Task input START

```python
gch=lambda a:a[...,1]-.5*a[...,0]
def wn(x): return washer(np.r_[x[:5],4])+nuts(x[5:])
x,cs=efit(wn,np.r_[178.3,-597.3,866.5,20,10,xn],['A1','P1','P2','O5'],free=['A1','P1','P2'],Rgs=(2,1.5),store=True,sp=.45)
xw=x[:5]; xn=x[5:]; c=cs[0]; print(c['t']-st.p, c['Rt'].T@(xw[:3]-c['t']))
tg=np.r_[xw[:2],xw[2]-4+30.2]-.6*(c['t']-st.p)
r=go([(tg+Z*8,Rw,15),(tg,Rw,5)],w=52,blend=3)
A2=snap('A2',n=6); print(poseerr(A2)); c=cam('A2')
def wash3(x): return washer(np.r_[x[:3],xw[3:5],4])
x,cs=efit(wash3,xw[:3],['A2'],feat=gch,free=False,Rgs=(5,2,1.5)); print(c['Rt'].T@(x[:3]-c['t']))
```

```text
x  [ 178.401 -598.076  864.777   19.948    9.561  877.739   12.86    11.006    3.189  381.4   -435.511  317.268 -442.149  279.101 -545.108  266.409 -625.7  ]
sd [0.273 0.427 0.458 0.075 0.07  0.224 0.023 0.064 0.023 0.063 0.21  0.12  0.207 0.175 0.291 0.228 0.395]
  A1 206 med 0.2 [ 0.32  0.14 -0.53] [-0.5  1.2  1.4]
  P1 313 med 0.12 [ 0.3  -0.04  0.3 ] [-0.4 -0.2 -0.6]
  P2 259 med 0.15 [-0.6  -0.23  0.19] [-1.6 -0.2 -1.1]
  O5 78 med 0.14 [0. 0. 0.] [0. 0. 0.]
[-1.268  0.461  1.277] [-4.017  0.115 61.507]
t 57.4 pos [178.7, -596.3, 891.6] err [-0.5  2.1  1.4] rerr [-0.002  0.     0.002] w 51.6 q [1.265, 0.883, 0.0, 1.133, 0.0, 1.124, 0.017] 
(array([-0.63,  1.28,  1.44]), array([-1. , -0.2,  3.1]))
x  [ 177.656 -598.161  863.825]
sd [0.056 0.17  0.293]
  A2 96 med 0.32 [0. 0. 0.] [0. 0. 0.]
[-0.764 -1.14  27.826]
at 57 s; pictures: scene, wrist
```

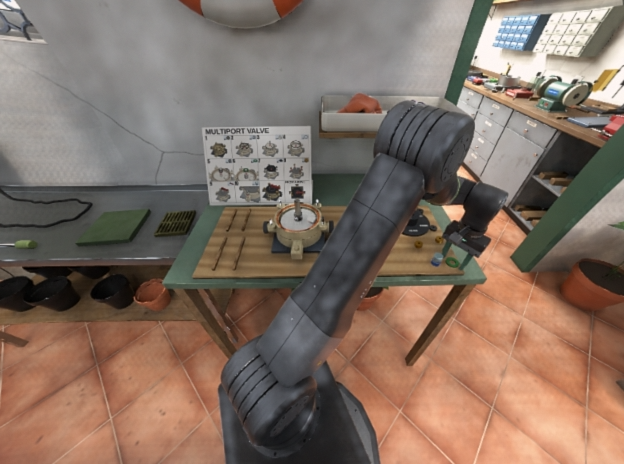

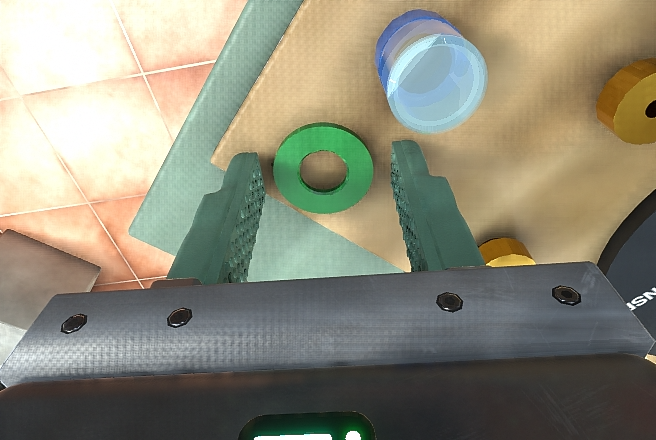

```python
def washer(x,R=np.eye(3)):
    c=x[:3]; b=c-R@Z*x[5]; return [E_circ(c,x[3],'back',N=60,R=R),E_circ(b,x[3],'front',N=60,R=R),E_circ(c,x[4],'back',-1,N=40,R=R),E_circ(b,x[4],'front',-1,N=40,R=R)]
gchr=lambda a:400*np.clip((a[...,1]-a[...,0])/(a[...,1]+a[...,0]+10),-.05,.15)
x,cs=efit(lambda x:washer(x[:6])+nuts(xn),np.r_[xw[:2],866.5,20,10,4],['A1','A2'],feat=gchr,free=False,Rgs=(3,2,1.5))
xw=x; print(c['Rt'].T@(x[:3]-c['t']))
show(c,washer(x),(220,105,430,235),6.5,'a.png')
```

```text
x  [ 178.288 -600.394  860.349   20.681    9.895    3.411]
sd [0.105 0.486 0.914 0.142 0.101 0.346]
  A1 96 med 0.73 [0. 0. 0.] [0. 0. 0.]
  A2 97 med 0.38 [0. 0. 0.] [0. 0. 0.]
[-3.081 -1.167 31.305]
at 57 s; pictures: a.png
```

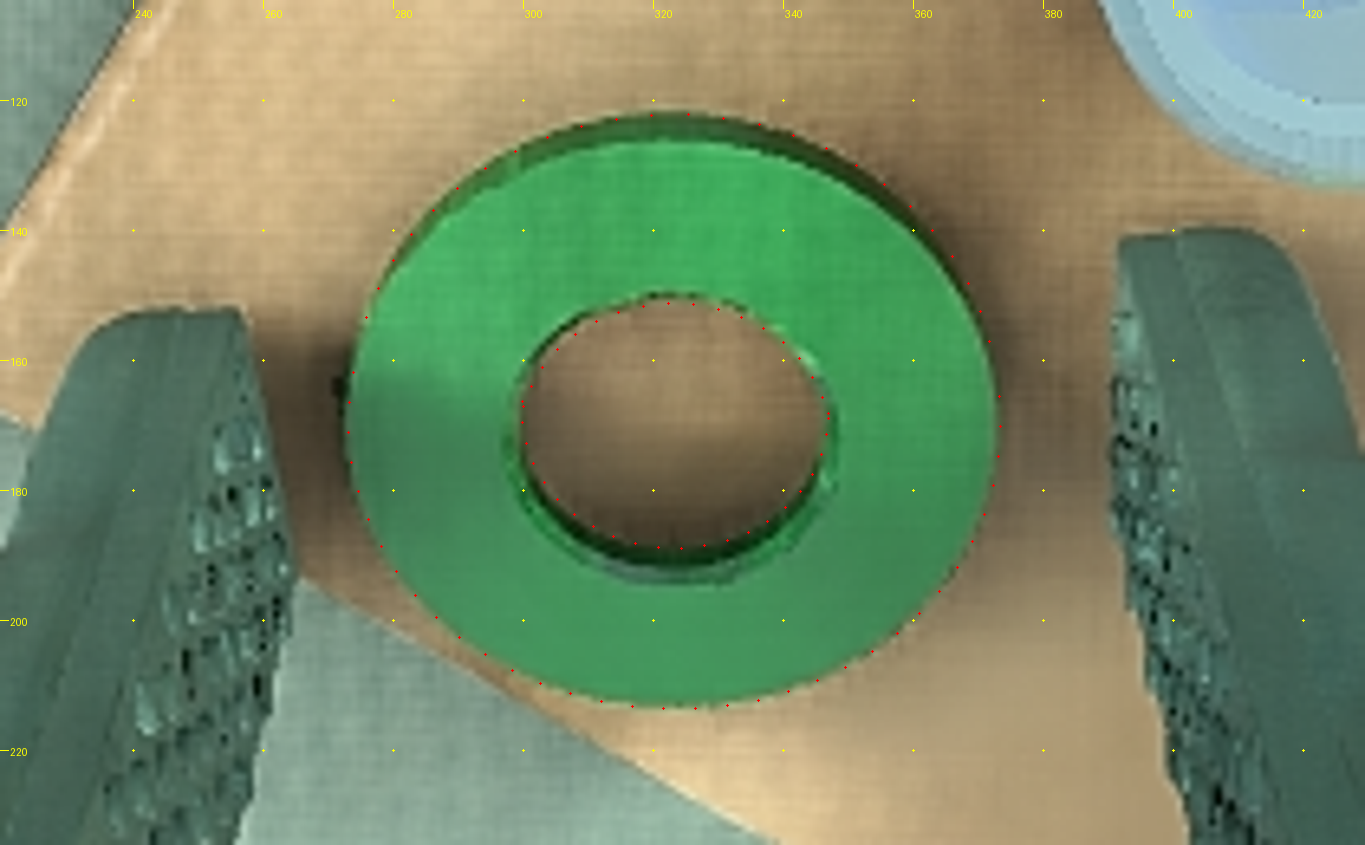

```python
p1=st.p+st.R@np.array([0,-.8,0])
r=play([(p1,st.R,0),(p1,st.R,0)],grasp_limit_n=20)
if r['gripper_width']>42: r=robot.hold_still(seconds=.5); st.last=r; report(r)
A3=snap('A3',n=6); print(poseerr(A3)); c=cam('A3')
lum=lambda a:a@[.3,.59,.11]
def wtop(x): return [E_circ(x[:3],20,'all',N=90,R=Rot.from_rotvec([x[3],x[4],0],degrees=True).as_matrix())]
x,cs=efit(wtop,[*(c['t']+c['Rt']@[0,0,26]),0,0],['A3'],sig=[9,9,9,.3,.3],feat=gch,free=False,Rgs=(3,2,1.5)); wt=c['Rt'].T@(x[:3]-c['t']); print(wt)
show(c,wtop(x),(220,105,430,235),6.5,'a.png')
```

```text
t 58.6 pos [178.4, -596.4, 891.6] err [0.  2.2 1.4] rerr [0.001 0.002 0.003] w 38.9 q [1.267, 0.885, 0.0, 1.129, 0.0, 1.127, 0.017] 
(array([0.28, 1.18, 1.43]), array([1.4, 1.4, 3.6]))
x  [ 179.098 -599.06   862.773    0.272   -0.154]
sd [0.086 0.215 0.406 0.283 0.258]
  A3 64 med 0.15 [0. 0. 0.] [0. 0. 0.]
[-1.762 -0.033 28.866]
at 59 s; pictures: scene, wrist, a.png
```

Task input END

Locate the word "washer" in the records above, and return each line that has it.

def wn(x): return washer(np.r_[x[:5],4])+nuts(x[5:])
def wash3(x): return washer(np.r_[x[:3],xw[3:5],4])
def washer(x,R=np.eye(3)):
x,cs=efit(lambda x:washer(x[:6])+nuts(xn),np.r_[xw[:2],866.5,20,10,4],['A1','A2'],feat=gchr,free=False,Rgs=(3,2,1.5))
show(c,washer(x),(220,105,430,235),6.5,'a.png')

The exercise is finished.